What is the spatial frame of reference;

What is the way to measure time;

What are the marks by which the presence or absence of impressed forces is determined.
Assumed that the first point will in some way be solved, continued Nagel, what is the criterion for asserting that a body is under the action of no forces? What defines the perseverance of the body in its state of rest or uniform motion in a straight line? However, in such a case, the law is a concealed definition, a convention which specifies the conditions under which one will say that there are no impressed forces acting on a body. Moreover, in addition to assuming a definite spatial frame of reference, in its usual formulation the law takes for granted a definite system of chronometry. If, then, some method not involving the explicit or tacit use of the law were available for identifying the absence of forces, the law could be construed as an implicit definition either of uniform motion or equal time intervals (^{[3]}, pp. 175–178).
The exposition of the three laws was followed by some examples that made them plausible even though there was no reference to their empirical nature. Only in the scholium did Newton say that his laws were accepted by mathematicians and confirmed by numerous experimental results. They are attributed to Galileo
Scholium The principles I have set forth are accepted by mathematicians and confirmed by experiments of many kinds. By means of the first two laws and the first two corollaries [the law of composition of forces] Galileo found that the descent of heavy bodies is in the squared ratio of the time and that the motion of projectiles occurs in a parabola, as experiment confirms, except insofar as these motions are somewhat retarded by the resistance of the air (^{[26]}, p. 21. English translation in ^{[27]}).
This attribution is generally considered too generous on Newton’s part.
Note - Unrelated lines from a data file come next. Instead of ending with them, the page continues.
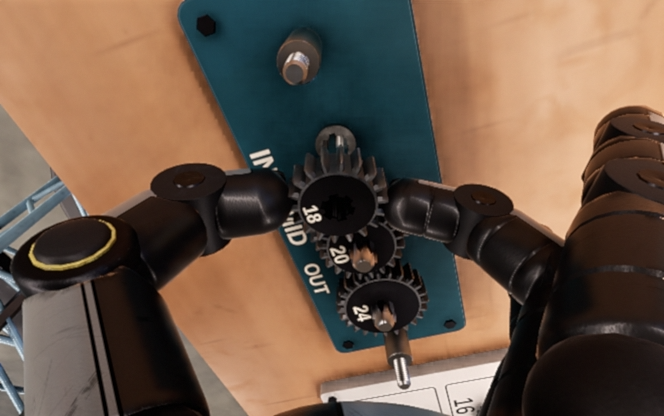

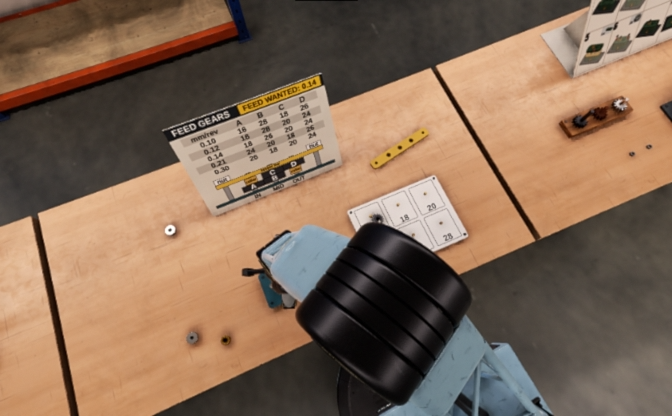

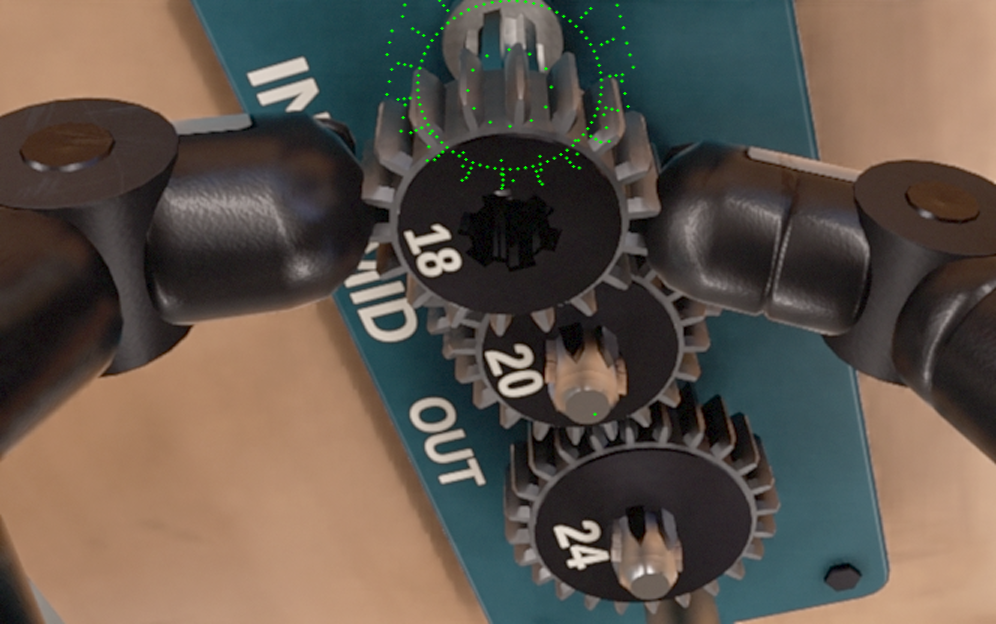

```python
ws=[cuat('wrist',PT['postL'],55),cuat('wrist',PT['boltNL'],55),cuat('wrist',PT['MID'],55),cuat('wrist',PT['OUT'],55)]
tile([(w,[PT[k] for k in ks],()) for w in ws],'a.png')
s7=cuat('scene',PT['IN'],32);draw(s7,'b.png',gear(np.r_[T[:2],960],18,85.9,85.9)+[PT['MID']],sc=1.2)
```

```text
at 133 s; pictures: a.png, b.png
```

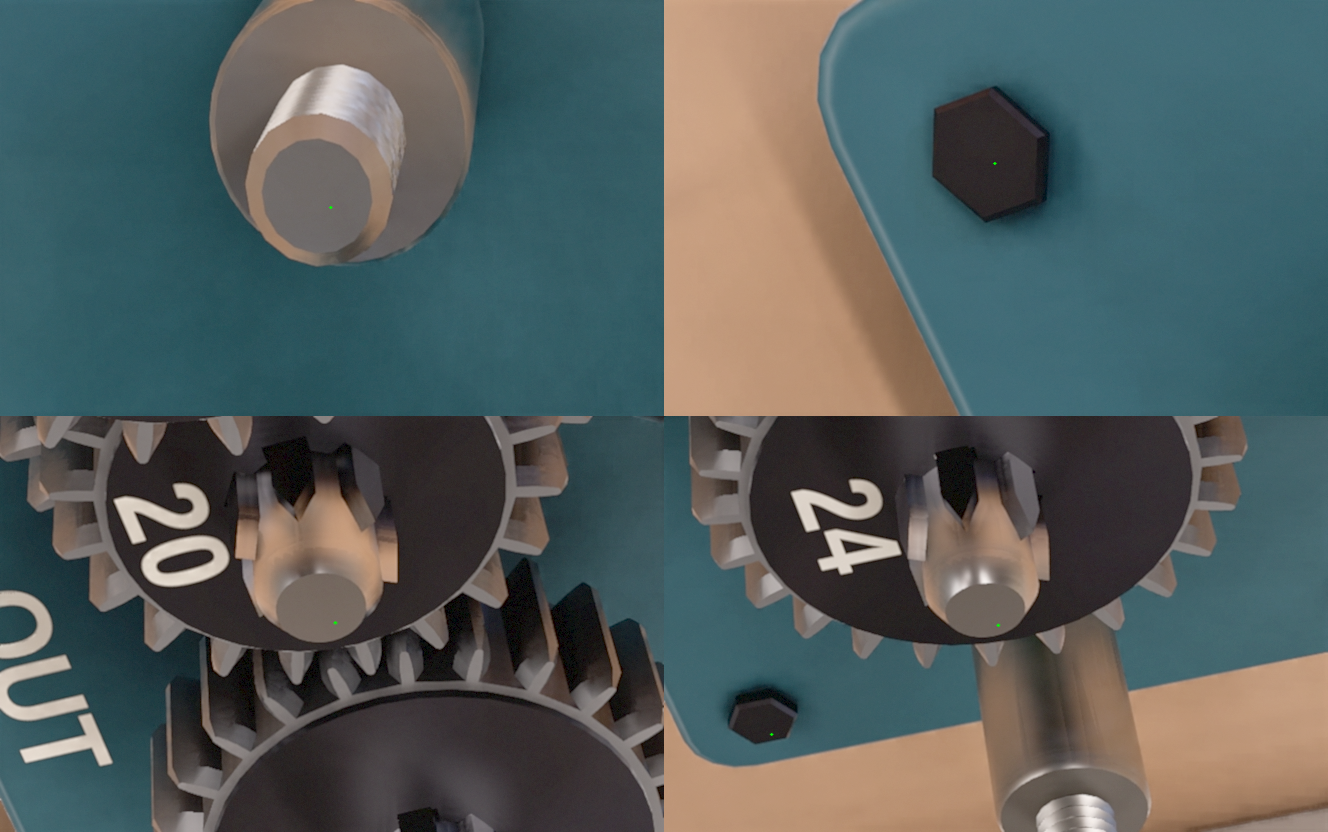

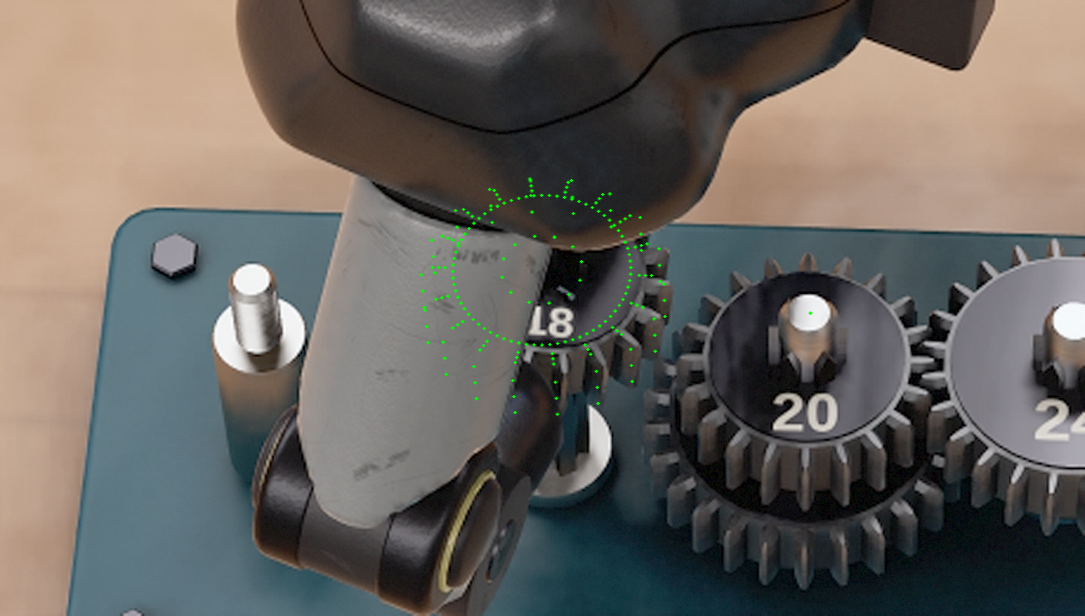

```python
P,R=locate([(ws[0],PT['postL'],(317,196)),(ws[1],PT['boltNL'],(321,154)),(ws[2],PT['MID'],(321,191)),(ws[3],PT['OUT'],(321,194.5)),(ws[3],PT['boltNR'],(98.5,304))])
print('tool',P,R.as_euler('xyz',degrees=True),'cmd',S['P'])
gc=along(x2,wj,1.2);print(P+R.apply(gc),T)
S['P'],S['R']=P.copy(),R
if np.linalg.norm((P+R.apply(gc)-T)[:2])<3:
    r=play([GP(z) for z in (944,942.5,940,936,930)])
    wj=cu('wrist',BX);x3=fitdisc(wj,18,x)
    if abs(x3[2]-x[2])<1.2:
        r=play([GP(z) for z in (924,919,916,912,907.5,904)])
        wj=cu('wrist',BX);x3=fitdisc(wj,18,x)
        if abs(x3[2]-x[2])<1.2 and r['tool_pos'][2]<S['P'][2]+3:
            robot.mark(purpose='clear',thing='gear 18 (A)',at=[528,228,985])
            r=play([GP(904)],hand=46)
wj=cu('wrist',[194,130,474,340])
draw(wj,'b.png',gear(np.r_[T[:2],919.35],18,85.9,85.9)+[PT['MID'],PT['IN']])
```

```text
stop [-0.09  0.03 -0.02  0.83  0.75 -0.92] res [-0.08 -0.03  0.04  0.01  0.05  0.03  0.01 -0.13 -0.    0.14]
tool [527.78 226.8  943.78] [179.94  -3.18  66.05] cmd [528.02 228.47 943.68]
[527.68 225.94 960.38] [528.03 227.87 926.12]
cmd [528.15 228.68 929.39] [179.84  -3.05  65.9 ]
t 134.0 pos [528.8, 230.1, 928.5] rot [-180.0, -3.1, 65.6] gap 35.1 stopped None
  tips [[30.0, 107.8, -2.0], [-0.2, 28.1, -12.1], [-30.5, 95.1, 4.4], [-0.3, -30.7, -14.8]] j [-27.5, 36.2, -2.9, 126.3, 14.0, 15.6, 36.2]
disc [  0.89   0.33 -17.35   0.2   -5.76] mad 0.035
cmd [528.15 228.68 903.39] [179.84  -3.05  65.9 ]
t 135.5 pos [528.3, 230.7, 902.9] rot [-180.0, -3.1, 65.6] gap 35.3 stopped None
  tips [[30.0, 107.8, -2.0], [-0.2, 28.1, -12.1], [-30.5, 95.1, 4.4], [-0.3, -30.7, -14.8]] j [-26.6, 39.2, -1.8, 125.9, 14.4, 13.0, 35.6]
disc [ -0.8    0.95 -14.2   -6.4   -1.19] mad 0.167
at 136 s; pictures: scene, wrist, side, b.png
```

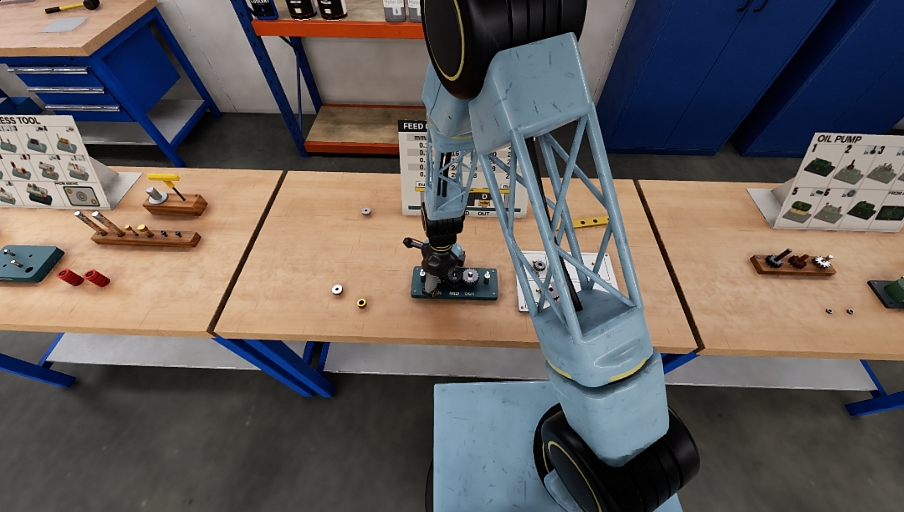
In fact, Galileo had not possessed the concept of impressed force and, if he had read the Principia, most likely he would not have understood them. However, it should be noted that, in the 18th century, mathematicians who took up the theory, such as Varignon and Euler for instance, referred to Newton’s laws as the laws of motion of Galileo.
Newton considered only the third law as original of him:
Law III.
To any action there is always an opposite and equal reaction; in other words, the actions of two bodies upon each other are always equal and always opposite in direction (^{[26]}, p. 14. English translation in ^{[27]}).
In addition to its explanations, thought experiments were reported; the simplest of them is described below.
I demonstrate the third law of motion for attractions briefly as follows. Suppose that between any two bodies A and B that attract each other any obstacle is interposed so as to impede their coming together. If one body A is more attracted toward the other body B than that other body B is attracted toward the first body A, then the obstacle will be more strongly pressed by body A than by body B and accordingly will not remain in equilibrium. The stronger pressure will prevail and will make the system of the two bodies and the obstacle move straight forward in the direction from A toward B and, in empty space, go on indefinitely with a motion that is always accelerated, which is absurd and contrary to the first law of motion (^{[26]}, p. 25. English translation in ^{[27]}).
However, the results of a real devised experiment were also reported.
I have tested this with a lodestone and iron. If these are placed in separate vessels that touch each other and float side by side in still water, neither one will drive the other forward, but because of the equality of the attraction in both directions they will sustain their mutual endeavors toward each other, and at last, having attained equilibrium, they will be at rest (^{[26]}, p. 25. English translation in ^{[27]}).
With his laws, Newton was able to prove old results and to find new ones. The proof of the ellipticity of the orbits of the planets about the sun, as predicted by Kepler, and the formulation of the law of universal gravitations are very interesting.
5. Post Newtonian Mechanics
Newton’s mechanics proved to be incomplete as it was substantially limited to the motion of free mass points. This was particularly clear to the handful of brilliant mathematicians of the 18th century, of which the most known are Leibniz, Johann Bernoulli, Varignon, Hermann, Euler, d’Alembert, Lagrange that were able to fill the gap ^{[28]}. In the following, for the sake of space, a short hint to the contributions of Leibniz, Euler and Lagrange only is given.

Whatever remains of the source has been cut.